I am planing to shoot a photo of milky way at the end of September.

Location is set - a place with least Light Pollution

I have also checked moon status(moon rise and set)

All of it is fine except I cannot figure out a way to find the position of Milky way.

So my question is during months of September-October is it possible to see/photograph the milky way from Northern Hemisphere?

How can I figure out the position of milky way beforehand?

I am from India if that is of any help


3 Answers 3


If I understand correctly what you're asking: just get to the site and look up. The Milky Way is bright enough to see with the naked eye when light pollution is low.

You can also use something like Sky Map, which is an Android app, though I'm sure equivalents exist for the iPhone if you prefer that. Hold up your phone and the screen shows what stars and celestial objects, including the Milky Way, are in the part of the sky where the phone camera is pointing. (Note that the app doesn't actually use the phone camera; it uses GPS and the accelerometer to determine where it is and which way it's pointing, and calculates what should be visible based on that.)

If you want to be more prepared, you can use planetarium software such as Stellarium to render in advance a view of the night sky as it will appear at your photo site (assuming clear skies). You can set any date/time and any location on Earth. The software will also show you the position of the horizon and the cardinal directions, if you find those useful in matching up what you see in reality to what you see in the program.


Davids answer is best, but as part of your research, just Google: Milky Way September (or substitute October). Lots of articles. October is getting late, but Sept should work. The galactic center in Sagittarius and Scorpius will be low in the South West then. But also, the winter Milky Way near Orion will be rising and available, higher in November (or wait a couple of hours). And don't miss Andromeda in the North East, under Cassiopeia.
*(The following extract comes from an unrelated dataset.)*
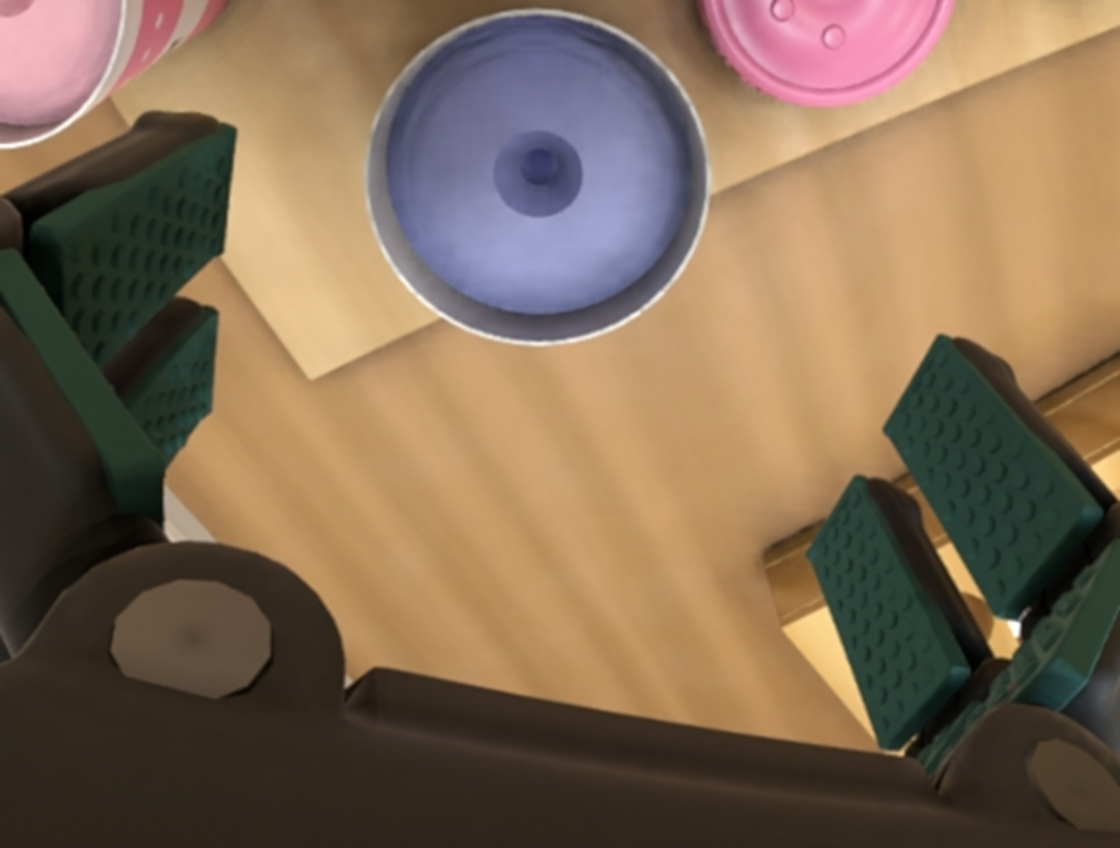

I just finished reading a wonderful step-by-step article, "How To Shoot Truly Contagious Milky Way Pictures" by Antoni Cladera

In addition to equipment tips, examples, and insight, is a Milky Way planner, links to other helpful articles, and checklists.

The "PhotoPills Planner" will allow you to pre-determine the position of the Milky Way exactly. There is even a night AR (Augmented Reality) App to help you. The densest part of the Milky Way is the westernmost part of the constellation Sagittarius (the archer.)

Among the planning guidance is when the Milky Way core is optimal for placement in the composition at nighttime. According to the article, the core is visible for nighttime photography from March to October with the best time from late April to late July. Forget about it from November to February because you won't see it. (It is well illustrated.)